2) If educated, rich nations such as Japan and Germany wanted to get the atomic bomb, they could get it anyway. They could set up their own plutonium production reactors or bomb grade enriched uranium (95+% U-235), and once the materials are available, they’ve got the physics Ph.D.’s to make it into a bomb in about 6 months. All this non-proliferation talk is just that, talk. They don’t have the bomb because they don’t want it.
Spudbeach,
I have read a number of reports on the suitability of reactor-grade plutonium. Some agree with your assessment, and others (like this one that Richard Garwin prepared for the Council on Foreign Relations; see http: //www.fas.org/rlg/980826-pu.htm) say reactor-grade is sufficient.
I know the issue is not a quibble, since the U.S., Russia, and whoever else made plutonium bombs did not use reactor-grade material.

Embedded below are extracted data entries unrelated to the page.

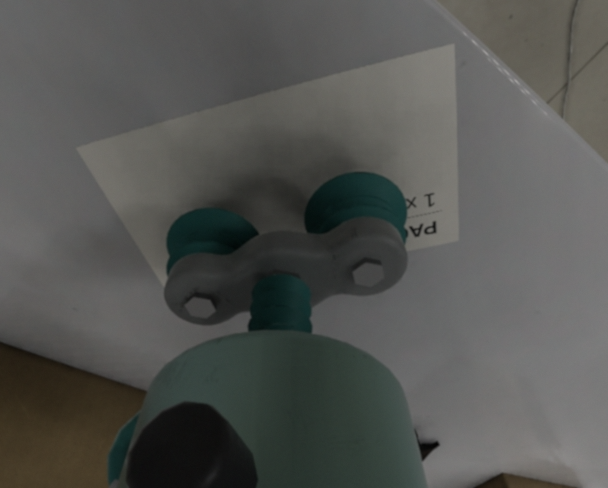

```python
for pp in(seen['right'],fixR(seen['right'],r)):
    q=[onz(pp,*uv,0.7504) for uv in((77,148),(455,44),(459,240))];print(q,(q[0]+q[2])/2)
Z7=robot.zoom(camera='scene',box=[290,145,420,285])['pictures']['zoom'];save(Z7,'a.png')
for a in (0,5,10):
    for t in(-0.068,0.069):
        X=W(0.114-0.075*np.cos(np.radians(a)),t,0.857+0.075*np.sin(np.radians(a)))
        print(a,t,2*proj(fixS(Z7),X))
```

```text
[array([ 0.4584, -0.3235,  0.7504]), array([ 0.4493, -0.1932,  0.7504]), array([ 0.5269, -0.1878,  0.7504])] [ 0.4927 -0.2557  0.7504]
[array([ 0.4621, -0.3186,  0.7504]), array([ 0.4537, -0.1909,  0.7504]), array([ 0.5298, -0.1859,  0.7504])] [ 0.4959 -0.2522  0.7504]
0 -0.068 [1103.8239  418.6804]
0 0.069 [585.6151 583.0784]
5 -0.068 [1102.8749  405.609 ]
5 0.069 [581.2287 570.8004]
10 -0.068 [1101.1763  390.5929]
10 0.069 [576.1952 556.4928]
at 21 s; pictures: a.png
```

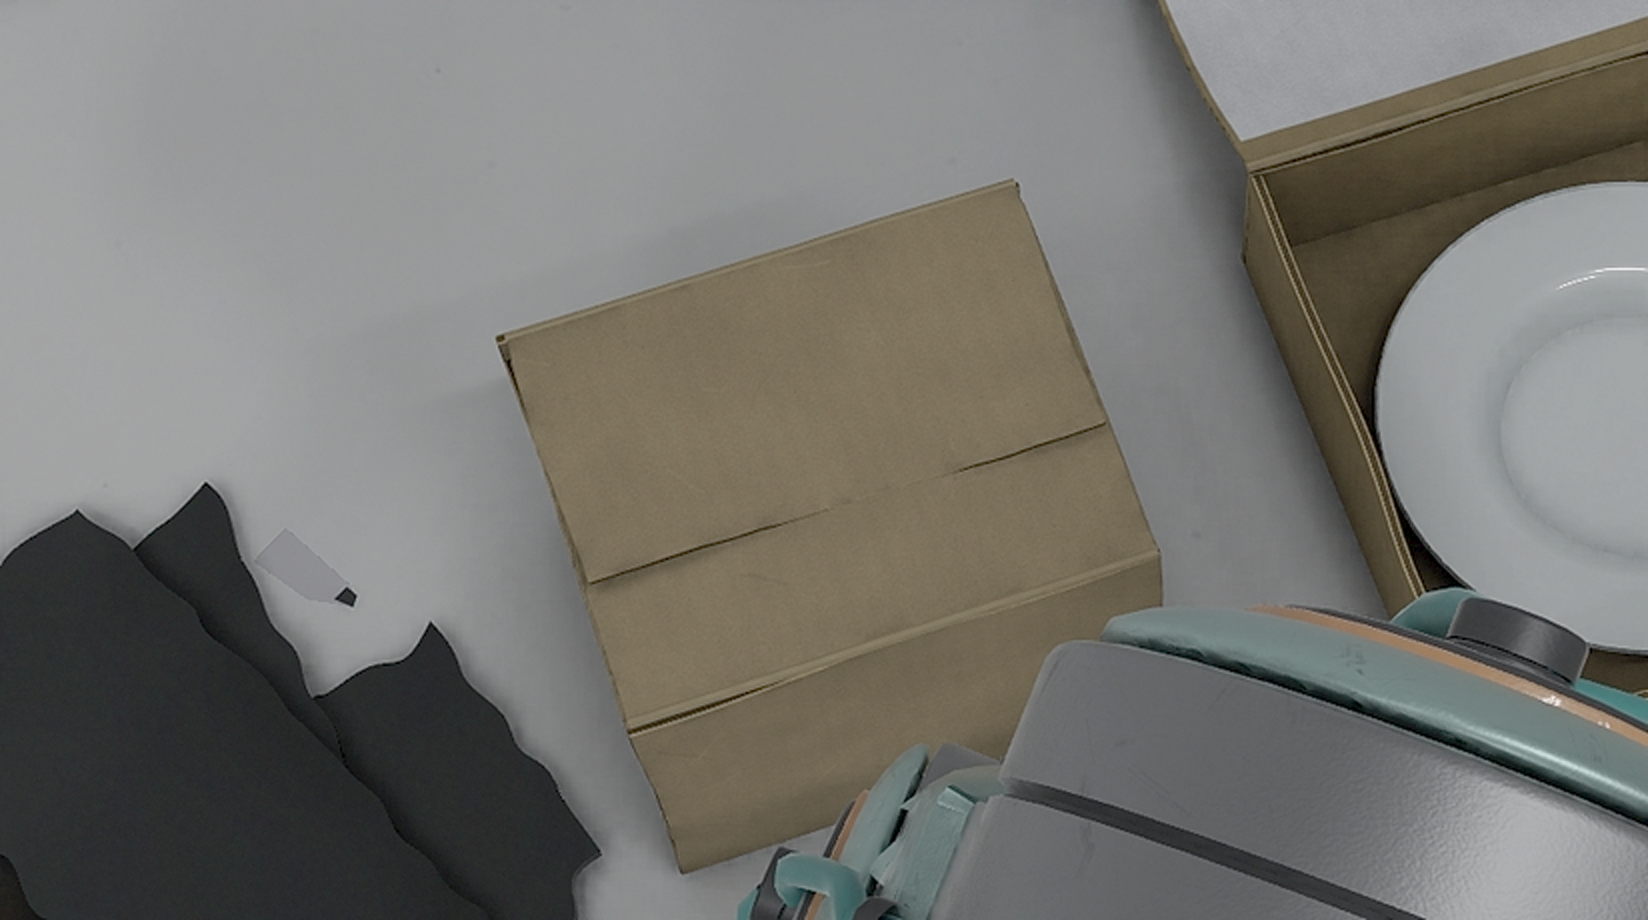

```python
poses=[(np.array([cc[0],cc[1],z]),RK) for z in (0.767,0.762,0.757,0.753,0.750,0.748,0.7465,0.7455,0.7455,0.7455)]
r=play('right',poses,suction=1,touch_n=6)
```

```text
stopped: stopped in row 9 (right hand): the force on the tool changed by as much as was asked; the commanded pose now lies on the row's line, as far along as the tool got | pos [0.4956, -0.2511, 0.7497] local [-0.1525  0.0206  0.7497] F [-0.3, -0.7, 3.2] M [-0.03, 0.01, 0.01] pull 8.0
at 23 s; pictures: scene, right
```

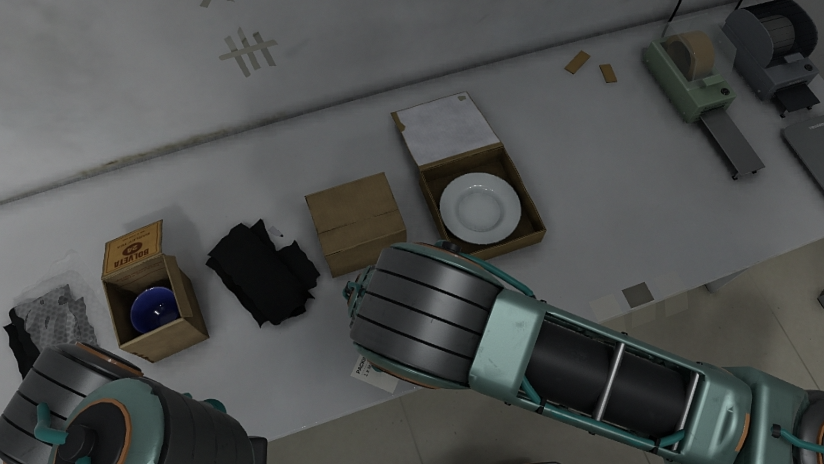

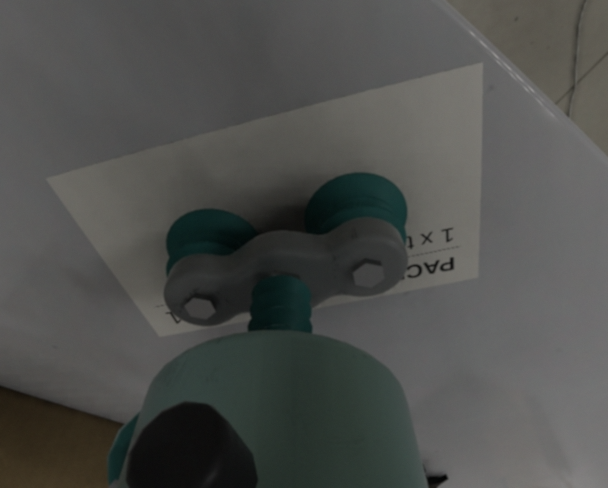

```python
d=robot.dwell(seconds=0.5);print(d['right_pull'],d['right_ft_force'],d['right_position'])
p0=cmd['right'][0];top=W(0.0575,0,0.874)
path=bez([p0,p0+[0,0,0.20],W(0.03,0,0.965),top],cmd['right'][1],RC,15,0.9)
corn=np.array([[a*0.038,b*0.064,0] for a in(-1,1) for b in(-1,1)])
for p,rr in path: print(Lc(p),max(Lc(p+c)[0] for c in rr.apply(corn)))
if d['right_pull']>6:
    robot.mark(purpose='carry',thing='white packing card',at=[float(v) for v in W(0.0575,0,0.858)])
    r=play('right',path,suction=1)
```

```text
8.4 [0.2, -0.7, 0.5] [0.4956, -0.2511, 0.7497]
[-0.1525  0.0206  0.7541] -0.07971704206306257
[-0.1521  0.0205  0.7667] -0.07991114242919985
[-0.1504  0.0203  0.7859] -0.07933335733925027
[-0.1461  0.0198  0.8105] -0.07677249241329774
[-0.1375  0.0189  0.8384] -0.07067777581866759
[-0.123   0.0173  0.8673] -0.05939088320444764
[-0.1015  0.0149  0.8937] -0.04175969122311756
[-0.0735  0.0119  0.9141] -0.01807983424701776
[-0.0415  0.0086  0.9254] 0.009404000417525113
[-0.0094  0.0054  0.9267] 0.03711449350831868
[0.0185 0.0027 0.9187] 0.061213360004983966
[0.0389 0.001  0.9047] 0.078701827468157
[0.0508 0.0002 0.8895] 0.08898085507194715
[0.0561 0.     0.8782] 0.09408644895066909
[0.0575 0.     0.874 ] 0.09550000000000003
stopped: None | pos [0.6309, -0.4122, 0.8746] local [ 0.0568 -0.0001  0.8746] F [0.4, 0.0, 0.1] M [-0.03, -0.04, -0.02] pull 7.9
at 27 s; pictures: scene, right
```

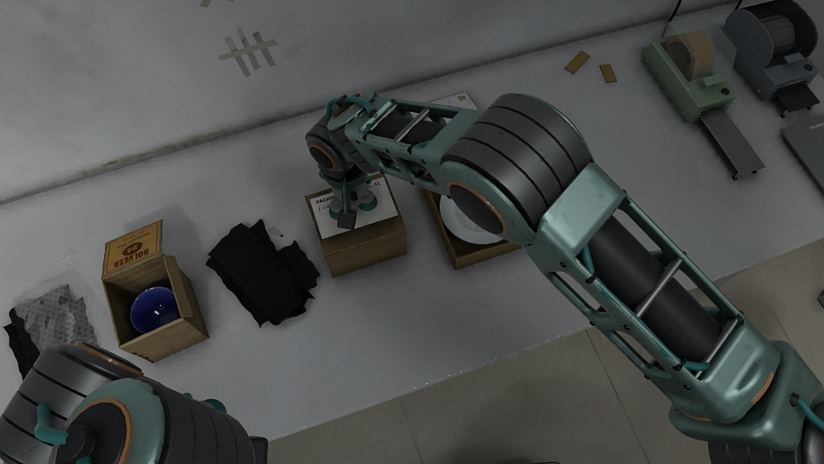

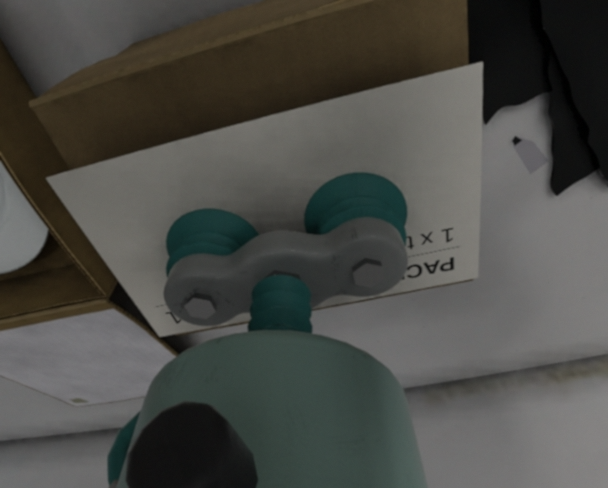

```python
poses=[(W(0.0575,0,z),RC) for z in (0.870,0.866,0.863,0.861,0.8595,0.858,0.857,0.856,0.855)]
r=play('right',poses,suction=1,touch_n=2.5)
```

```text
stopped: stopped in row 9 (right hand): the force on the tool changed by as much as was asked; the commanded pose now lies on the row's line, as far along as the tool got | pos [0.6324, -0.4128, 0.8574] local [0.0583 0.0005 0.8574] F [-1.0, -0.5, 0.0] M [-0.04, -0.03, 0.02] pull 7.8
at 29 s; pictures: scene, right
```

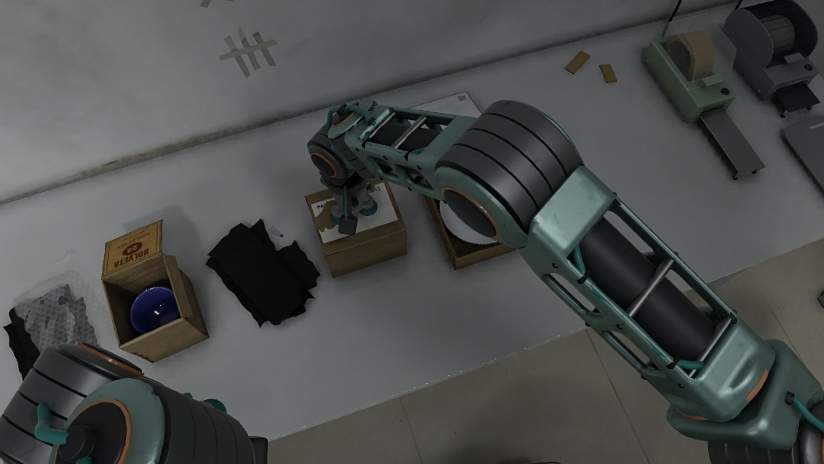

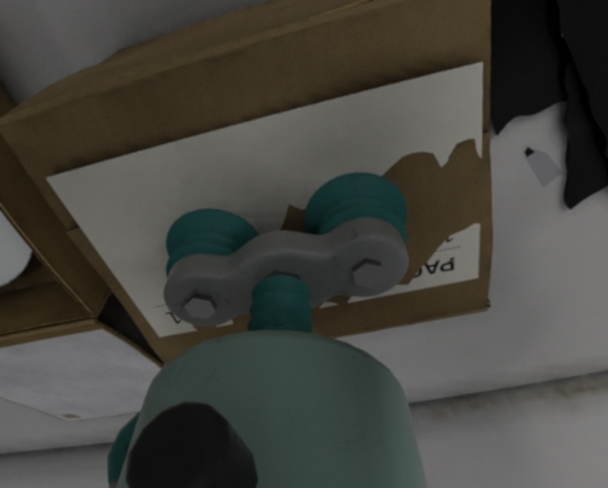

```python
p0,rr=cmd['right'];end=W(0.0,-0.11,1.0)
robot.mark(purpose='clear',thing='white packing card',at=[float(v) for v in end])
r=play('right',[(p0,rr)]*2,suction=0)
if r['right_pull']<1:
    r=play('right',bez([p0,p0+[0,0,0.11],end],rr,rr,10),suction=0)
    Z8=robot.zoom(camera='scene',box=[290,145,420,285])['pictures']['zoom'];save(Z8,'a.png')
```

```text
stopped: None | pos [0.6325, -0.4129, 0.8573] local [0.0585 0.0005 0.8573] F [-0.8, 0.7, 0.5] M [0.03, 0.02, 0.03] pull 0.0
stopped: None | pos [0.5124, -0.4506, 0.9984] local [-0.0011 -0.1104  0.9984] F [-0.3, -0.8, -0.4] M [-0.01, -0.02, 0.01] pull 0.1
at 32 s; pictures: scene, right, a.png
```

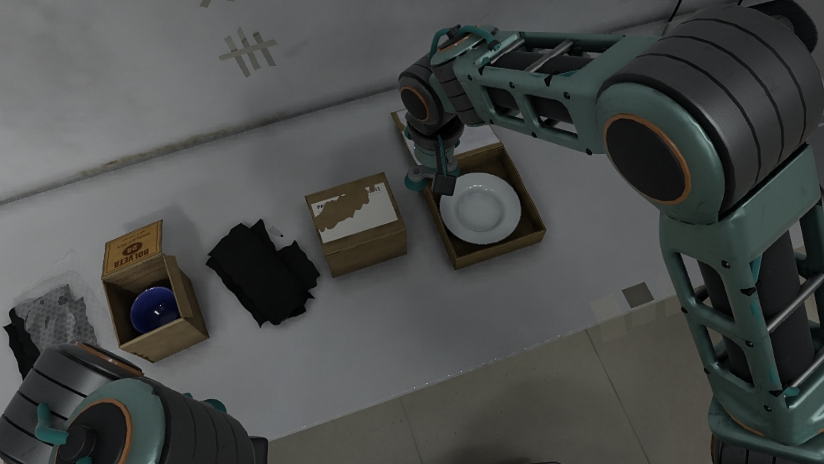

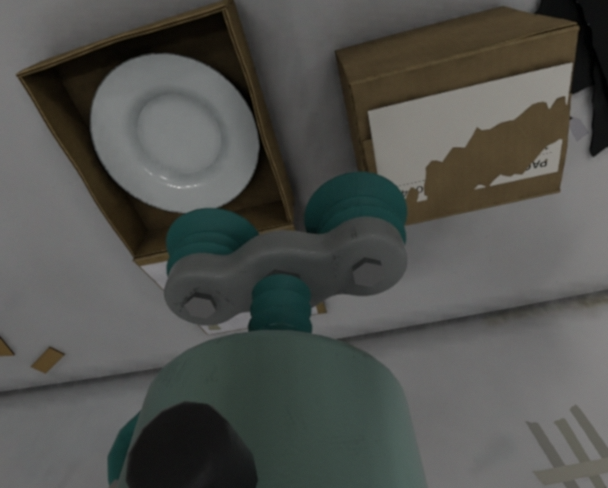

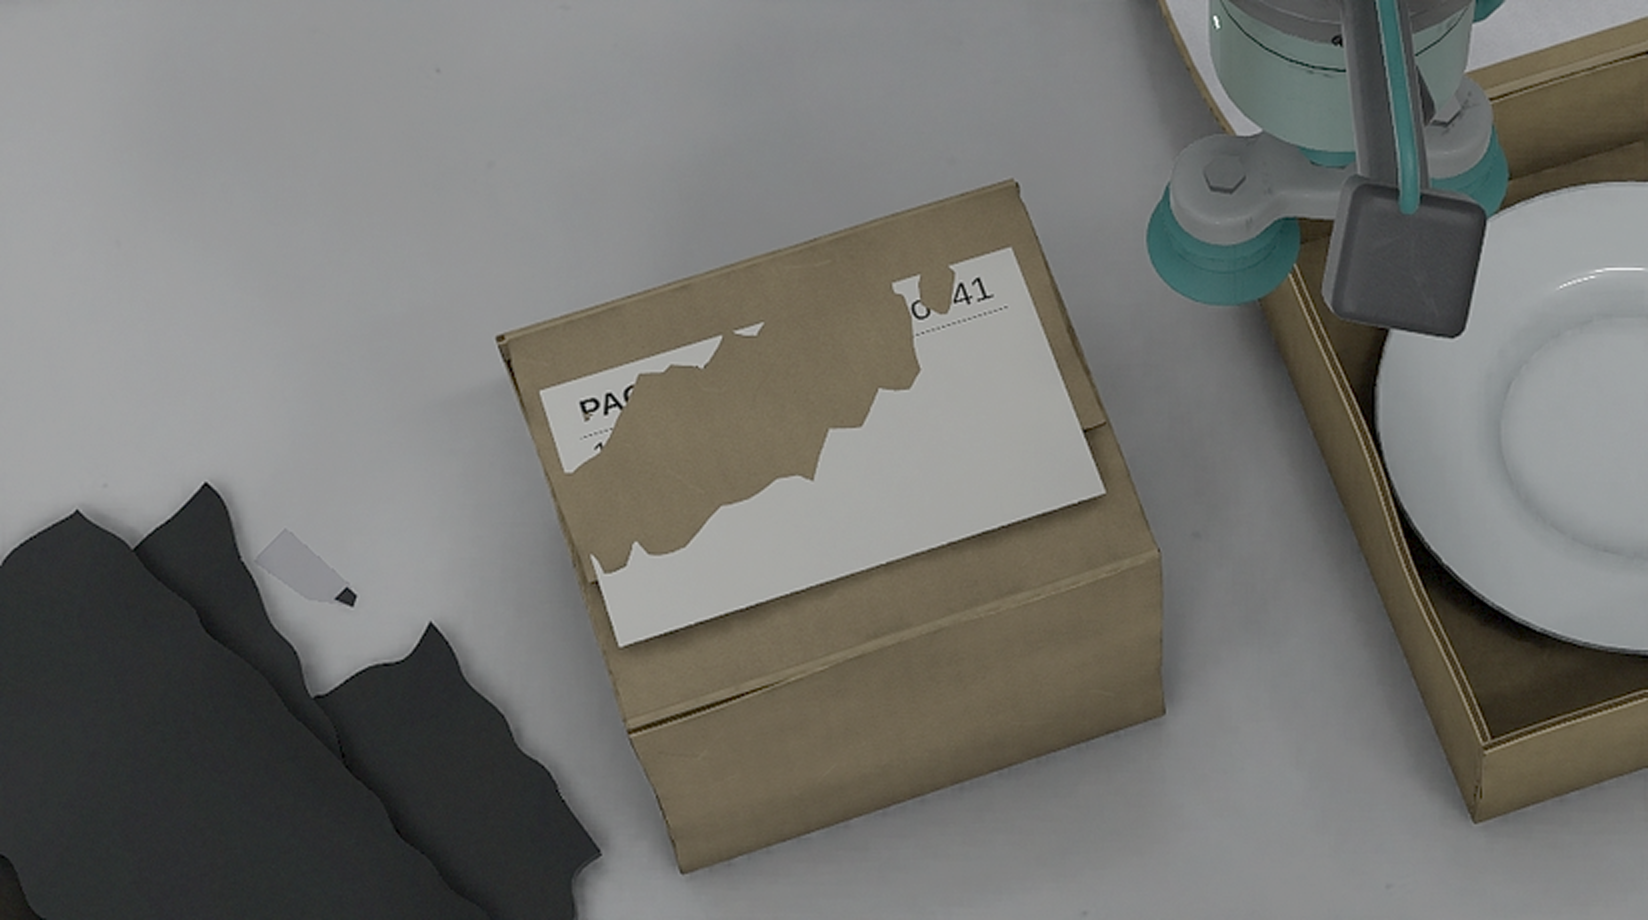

And of course if you are correct and Garwin is wrong, then that would pretty much settle the question of whether civilian programs pose any proliferation threat at all. I just wanted to point out that even if it is technically possible, it is too difficult to do through a civilian program.
Which is exactly why your point #2 bears repeating. If advanced industrial countries that are NPT non-weapons states want weapons, they can get them. They don’t need to, and wouldn’t, pussyfoot around a civilian program and waste their time and money trying to screw Areva. The reason they don’t have weapons now is because they don’t want or need them.
I know the issue is not a quibble, since the U.S., Russia, and whoever else made plutonium bombs did not use reactor-grade material–
Um, you mean you know it is a quibble, right?
… Military plutonium is produced from fuel that is cycled in and out of the reactor quickly
That’s true, but it uses deceitful framing. Uranium that has been irradiated in a small low-temperature pile with no attached heat engine is not fuel. It is not spent fuel, it is not any kind of fuel.
An analogy that seems good to me (and one or more HuffPo editors may have agreed, because they censored it): weapon plutonium is to civilian plutonium as guns are to car motors.
Reprocessing can produce chemically pure plutonium, but cannot give any mixture of plutonium isotopes that wasn’t in the spent fuel to begin with, and the isotopic mixture in the plutonium from modern nuclear power plants is such that it has never been used in weapons. Some say it can’t be. This Google search — http://preview.tinyurl.com/segrium — will give some good introductions to the difficulties.
Some say it can’t be done. To my mind, this misses the point. It is like saying an old V8 can’t be made into an eight-barrel cannon, and therefore gun-control efforts should not focus on tightly securing all junkyards. Conceivably an old V8 could be turned to the dark side, but still, nonetheless, genuine gun-control efforts do not focus on locking down junkyards.
Similarly, spent nuclear fuel does not raise genuine weapon-proliferation concerns.
(Fireproof fuel, real-car range, no emissions: http://www.eagle.ca/~gcowan/ )
GRL: so that two-bit e-rag HuffPo censored you too huh… I like you already.
Quibble: I meant it is NOT a quibble, but I worded it poorly. I should have used “but it is nevertheless rendered moot by the fact that the U.S., Russia, etc.” instead of “since.”
I like your V8–cannon analogy, that’s a good way of putting it. While every anti-proliferation expert was wringing his hands over the V8s in junkyards, A.Q. Khan was selling centrifuges to customers who understood that V8s make lousy cannons.
[…] Deconstructing the Floodgates hypothesis: is nuclear recycling a proliferation threat? […]
Look up Thorium fission process. It is an amazingly green alternative to uranium or plutonium fission processes.